KARACHI/LAHORE/ISLAMABAD: A four-hour meeting between the Ministry of Inter-provincial Coordination and the Pakistan Football Federation Normalisation Committee ended on Thursday with both parties claiming a resolution to the crisis that has seen Pakistan suspended by global football body FIFA since April is just a week away.
“We are in talks with the government,” Shahid Khokhar, a member of the FIFA-appointed PFF NC, said in a brief statement after the meeting in Islamabad. “Things are moving rapidly in the right direction and we expect a positive outcome for Pakistan football very soon.”
With IPC minister Dr Fehmida Mirza unable to attend, Federal Minister for Planning and Development Asad Umar chaired the meeting in which the PFF NC was led by chairman Haroon Malik, who had been in Canada since the FIFA banned Pakistan.
The suspension came after the PFF headquarters were seized by the PFF led by Ashfaq Hussain Shah, which came into power after an election of the country’s football governing body held by the Supreme Court in December 2019. Ashfaq and his officials claimed that the NC was not keen on holding fresh elections of the PFF, which has been mired in dispute since 2015.
With the PFF NC thrown out of office, FIFA said Pakistan would remain suspended until the headquarters were returned to it’s appointed committee gets control of the headquarters.
Pakistan Sports Board director general retired Col Asif Zaman, who also attended Thursday’s meeting, hoped that the FIFA suspension would soon be lifted.

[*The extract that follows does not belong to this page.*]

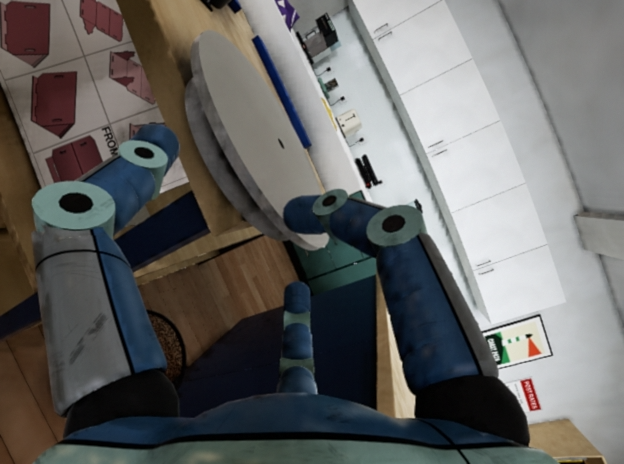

“All we want is a transparent election,” he told Dawn. “The PFF NC has been asked to submit a roadmap for the elections and as soon as it’s given, the PFF headquarters will be handed over to the NC.”

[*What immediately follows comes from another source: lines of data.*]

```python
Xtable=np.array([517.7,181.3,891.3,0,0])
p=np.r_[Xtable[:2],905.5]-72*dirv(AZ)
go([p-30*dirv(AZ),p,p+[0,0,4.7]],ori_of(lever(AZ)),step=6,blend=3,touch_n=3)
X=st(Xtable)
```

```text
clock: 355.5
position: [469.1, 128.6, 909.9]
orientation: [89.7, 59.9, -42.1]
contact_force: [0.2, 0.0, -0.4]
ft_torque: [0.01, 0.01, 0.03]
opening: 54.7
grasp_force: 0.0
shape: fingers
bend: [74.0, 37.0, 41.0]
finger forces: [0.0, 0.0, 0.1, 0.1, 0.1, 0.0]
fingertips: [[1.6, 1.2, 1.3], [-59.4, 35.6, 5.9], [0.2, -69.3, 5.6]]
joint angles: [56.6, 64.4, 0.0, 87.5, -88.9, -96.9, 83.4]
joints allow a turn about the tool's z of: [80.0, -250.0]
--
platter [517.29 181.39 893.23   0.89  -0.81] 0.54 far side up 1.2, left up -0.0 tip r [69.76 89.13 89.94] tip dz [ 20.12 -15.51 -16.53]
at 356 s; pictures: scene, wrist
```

The headquarters are currently in possession of the Lahore district administration, which evicted Ashfaq’s PFF for what initially emerged as a failure to pay its three-year lease.
However, Dawn learnt on Thursday that the lease agreement that the PFF had with the Punjab government could be cancelled after the previous PFF had entered into a subletting agreement with General Electronics.
The land acquired for the PFF headquarters, the government contends, was to be used for “sporting purposes” only with no commercial activity allowed.